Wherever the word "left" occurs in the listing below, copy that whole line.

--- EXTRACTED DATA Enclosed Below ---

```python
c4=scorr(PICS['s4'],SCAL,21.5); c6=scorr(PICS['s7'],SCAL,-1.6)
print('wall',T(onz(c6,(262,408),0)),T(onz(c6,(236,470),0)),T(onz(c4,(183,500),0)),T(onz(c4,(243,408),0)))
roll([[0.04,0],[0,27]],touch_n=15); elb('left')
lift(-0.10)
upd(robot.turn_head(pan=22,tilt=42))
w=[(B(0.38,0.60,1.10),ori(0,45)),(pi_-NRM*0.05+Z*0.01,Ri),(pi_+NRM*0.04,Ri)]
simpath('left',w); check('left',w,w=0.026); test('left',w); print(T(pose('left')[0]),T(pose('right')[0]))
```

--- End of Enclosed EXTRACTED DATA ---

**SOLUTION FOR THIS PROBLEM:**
roll([[0.04,0],[0,27]],touch_n=15); elb('left')
simpath('left',w); check('left',w,w=0.026); test('left',w); print(T(pose('left')[0]),T(pose('right')[0]))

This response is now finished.